About Friendship BridgeThis loan is administered by Friendship Bridge (FB), a nonprofit, nongovernmental organization that empowers thousands of impoverished Guatemalan women through its Microcredit Plus program. The program combines small loans averaging US$350 for four-to-twelve month loan terms with non-formal, participatory education.
As FB clients, women start, expand, or diversify their businesses and learn practical lessons on topics including business, health, and self-esteem. FB’s clients borrow as a group, forming Trust Banks (groups of 7-25 women who serve as co-guarantors of the loan and act as a self-regulating support network).
This is a Group Loan
In a group loan, each member of the group receives an individual loan but is part of a larger group of individuals.
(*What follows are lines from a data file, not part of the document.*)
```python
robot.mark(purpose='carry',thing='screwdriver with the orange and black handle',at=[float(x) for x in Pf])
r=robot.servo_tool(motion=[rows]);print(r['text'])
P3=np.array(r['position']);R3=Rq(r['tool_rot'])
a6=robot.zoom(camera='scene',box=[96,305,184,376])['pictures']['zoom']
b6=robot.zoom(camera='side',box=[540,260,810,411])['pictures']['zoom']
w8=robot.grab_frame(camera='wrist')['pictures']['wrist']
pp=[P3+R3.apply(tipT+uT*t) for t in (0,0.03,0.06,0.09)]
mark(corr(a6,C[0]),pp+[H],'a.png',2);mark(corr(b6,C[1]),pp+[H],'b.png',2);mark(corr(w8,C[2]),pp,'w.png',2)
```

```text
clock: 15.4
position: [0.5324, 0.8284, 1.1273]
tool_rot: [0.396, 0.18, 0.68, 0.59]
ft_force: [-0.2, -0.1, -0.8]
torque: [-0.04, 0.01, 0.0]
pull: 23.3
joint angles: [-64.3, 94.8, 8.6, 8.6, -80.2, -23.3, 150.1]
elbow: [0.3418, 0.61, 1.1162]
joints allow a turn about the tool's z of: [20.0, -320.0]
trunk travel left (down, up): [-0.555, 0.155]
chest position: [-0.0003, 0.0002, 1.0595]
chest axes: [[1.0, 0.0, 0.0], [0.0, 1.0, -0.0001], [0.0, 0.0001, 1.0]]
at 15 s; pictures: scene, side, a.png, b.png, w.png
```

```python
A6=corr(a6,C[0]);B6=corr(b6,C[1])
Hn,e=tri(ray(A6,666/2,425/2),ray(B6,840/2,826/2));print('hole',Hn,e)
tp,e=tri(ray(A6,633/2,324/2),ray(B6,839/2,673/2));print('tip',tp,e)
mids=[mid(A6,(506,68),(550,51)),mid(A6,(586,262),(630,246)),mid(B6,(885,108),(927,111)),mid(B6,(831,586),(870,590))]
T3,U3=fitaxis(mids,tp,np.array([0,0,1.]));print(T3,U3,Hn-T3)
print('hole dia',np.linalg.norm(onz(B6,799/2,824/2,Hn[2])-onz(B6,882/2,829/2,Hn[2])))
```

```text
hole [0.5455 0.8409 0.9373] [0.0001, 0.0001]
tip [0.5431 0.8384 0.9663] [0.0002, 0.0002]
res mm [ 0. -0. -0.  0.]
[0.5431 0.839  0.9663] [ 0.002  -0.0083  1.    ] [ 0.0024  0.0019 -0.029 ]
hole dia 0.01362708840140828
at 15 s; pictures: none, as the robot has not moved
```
The group is there to provide support to the members and to provide a system of peer pressure, but groups may or may not be formally bound by a group guarantee. In cases where there is a group guarantee, members of the group are responsible for paying back the loans of their fellow group members in the case of delinquency or default.
Kiva's Field Partners typically feature one borrower from a group. The loan description, sector, and other attributes for a group loan profile are determined by the featured borrower's loan. The other members of the group are not required to use their loans for the same purpose.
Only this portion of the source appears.